There are children activists across gender and sexuality spectrum as well.

The importance of protesting against the marginalisation of LGBT communities from a tender age is not lost on transgender teen Gavin Grimm and teen drag artist Desmond Napoles. Napoles first gained national attention when a video of him during the 2015 NYC Pride Parade went viral; he has been advocating for LGBTQ youth on social media since. He recently started the first drag-house for children.

Grimm’s foray into activism began after he was denied entry into the boys’ restroom at his Virginia high school; he then filed a high-profile lawsuit. Although he lost the legal battle, Grimm has been protesting for transgender rights ever since.

Why it matters

One cannot forget Pakistan’s Malala Yousafzai, the UN ambassador for a girl child’s right to education, who was 14 when the Taliban shot her for asserting her right to go to school.

India, too, has a retinue of young activists but none more prominent than Payal Jangid, who rubbed shoulders with the Obamas and Nobel Peace awardee Kailash Satyarthi by the age of 12.

Jangid escaped child slavery to become a children’s rights advocate. Hailing from Rajasthan, she founded and has been leading her village’s Child Parliament since she was 14. There, she addresses “various issues like lack of separate toilets for girls in schools and the need to stop child marriage”.

Jangid also works tirelessly to advocate the importance of education; she even goes “door to door”, explaining to parents that girls need a supportive environment to grow in. “In our society, education isn’t given much importance, but it is my duty to explain to the older generation how schooling is needed. We formed [the Child Parliament] to speak about the problems faced by our peers and why we need school,” she says.

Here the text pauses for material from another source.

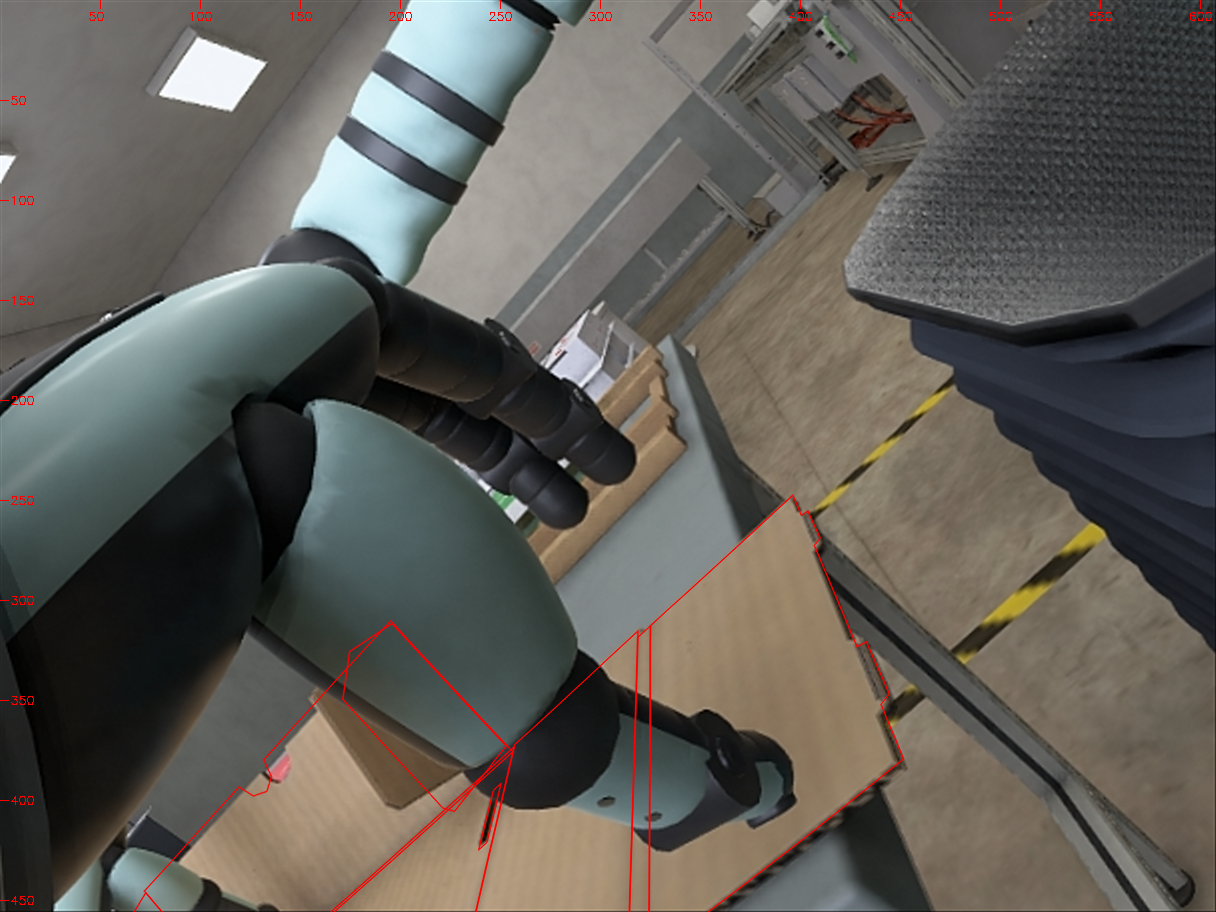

UAE-based India-origin eco activist Kehkashan Basu founded Green Hope at the age of 12; within four years, she managed several successful environmental projects—cleaning up mangrove swamps and planting 5,000 trees in Colombia, France, Mexico, Nepal, Oman, and the US. In 2016, she was awarded the prestigious International Children’s Peace Prize at The Hague.

How adults can help

Instead of criticising the young generation for being too self-absorbed, disconnected and glued to their cellphones, adults can help them without patronising or co-opting their movement—by spreading the word, showing up to the marches, and believing in them.

Teachers can try to change school policies to enable them to take charge instead of remaining confined to armchair activism. As parents, we can help them to identify policy frameworks to push for, like the Green New Deal.

With Thunberg inspiring this wave of youth activism, there is hope that children will save Earth with one of their oldest weapons—class boycott.


Prarthana Mitra is a staff writer at Qrius.